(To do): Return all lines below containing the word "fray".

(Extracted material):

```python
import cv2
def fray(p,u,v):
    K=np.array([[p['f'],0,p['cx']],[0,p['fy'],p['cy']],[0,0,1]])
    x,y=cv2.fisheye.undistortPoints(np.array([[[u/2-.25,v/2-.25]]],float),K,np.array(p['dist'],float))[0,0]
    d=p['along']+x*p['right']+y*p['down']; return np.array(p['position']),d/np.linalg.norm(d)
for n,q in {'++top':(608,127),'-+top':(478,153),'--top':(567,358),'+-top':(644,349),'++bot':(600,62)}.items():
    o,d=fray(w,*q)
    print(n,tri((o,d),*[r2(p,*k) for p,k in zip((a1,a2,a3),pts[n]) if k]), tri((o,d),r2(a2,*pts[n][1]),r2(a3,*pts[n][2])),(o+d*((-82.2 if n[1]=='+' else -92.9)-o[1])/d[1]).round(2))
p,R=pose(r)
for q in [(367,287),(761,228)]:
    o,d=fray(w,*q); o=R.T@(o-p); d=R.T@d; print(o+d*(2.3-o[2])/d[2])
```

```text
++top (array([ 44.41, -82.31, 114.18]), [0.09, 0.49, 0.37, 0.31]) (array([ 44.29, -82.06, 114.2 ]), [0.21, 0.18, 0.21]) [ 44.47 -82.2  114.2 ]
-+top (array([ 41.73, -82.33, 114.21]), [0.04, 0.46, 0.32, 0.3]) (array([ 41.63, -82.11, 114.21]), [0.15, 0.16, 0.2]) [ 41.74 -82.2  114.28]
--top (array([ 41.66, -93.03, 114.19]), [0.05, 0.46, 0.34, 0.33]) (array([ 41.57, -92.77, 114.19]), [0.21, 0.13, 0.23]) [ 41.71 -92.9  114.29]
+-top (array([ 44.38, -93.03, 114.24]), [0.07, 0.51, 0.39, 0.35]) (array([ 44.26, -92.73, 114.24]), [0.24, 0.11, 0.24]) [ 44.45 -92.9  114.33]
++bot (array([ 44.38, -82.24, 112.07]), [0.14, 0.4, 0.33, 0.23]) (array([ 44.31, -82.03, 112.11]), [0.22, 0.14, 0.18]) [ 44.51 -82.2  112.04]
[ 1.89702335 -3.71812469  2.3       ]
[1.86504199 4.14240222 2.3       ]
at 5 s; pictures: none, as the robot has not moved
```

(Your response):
def fray(p,u,v):
    o,d=fray(w,*q)
    o,d=fray(w,*q); o=R.T@(o-p); d=R.T@d; print(o+d*(2.3-o[2])/d[2])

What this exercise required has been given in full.